I ran across this myself on the internet site HuntingNet.Com, in an article by Rob Poorman:
"I'll give you an example of an animal that I made a poor shot on because I neglected to stop the animal and shot him on the move. At 25 yards I placed my arrow too far back on the buck.. As soon as I saw the arrow hit further back than I wanted, I knew immediately not to take up the track until at least 6 hours later. I shot this animal at 7:30 am and got out of my tree at 11:00 and left the woods. At 3:30 I returned to the woods and found my buck not 50 yards inside a woods at the last point I saw him. Had I not waited, there is a very good chance that I wouldn't have found him due to the standing cornfields surrounding the woods he was bedded in."
This man brags about letting a deer sit in agony for SIX HOURS -- six hours of pain, fear, confusion -- before he followed it. Sure, if he had followed it it might have run away, but isn't the more basic point that the animal had to do something for SIX HOURS while waiting to die? He was disgusting and selfish enough to use a bow, an instrument whose curelty is absurd, and for what? Was his fun worth letting the animal suffer like that? And I'm sorry, Mr. Beers, but only sickos would find it fun to inflict crippling wounds that an animal must endure for hours, potentially, before succumbing. Yes, they might aim for a "kinder", quicker location on the animal, but people miss, and the chance of missing alone should be sufficient grounds for ending hunting.

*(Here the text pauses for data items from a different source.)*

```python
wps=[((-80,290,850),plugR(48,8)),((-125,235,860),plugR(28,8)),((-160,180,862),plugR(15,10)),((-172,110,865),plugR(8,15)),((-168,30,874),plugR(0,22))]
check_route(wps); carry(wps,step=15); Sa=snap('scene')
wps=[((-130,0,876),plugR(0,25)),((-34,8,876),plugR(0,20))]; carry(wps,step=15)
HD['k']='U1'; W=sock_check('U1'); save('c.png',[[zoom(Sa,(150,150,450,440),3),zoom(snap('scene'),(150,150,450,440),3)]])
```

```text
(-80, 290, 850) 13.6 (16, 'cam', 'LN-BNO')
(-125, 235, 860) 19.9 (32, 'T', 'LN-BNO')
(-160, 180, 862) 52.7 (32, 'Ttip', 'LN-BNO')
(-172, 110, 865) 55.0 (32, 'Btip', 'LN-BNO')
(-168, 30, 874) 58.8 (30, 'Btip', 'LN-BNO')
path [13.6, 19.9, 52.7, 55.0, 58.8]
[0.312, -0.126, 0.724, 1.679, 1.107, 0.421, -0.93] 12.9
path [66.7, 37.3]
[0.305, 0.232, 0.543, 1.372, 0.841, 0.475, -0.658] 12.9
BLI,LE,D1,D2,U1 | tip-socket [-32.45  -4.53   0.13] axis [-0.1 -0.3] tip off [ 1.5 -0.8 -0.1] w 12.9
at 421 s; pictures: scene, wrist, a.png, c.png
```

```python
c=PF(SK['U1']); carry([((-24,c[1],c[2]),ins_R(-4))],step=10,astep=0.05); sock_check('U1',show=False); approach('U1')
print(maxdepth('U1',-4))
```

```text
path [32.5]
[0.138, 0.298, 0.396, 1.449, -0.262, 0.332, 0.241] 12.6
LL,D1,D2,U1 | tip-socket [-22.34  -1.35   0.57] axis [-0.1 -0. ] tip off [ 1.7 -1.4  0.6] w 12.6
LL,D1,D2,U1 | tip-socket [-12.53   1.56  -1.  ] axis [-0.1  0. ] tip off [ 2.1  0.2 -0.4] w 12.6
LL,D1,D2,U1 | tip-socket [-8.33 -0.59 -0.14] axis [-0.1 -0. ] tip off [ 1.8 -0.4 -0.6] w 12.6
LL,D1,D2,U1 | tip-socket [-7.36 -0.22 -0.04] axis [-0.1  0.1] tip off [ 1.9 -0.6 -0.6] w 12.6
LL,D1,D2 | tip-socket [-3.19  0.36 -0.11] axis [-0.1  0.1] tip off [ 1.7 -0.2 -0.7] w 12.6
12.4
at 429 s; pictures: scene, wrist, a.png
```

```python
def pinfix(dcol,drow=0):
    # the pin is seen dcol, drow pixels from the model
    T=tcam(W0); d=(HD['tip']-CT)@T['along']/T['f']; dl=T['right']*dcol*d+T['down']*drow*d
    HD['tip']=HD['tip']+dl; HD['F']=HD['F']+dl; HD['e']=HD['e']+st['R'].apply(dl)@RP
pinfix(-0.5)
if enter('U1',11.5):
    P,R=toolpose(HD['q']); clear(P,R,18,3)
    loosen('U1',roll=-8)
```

To get back to Mr. Beers' quotation:
"I was a State and Federal law enforcement officer for years and “maiming” is non-existent in my experience."
Maiming does happen, both intentionally and unintentionally (e.g., when hunters get trigger happy and shoot much too early or when a shot is "poorly placed"), Mr. Beers, and you'd be a fool to say it doesn't.
You feel terribly entitled, and there's no way to argue with that. You think if something is in the law and in the Bible, it's OK to do. That's essentially the same philosophy that caused slavery to persist for so long ("If you don't want to own slaves, then don't, but dontcha dare tell me I can't! Heck, it's legal, and there's slaves in the Good Book for goodness' sake!"). All I can hope is that, as a species, we grow out of our crude, destructive tendencies, of which hunting is a central one.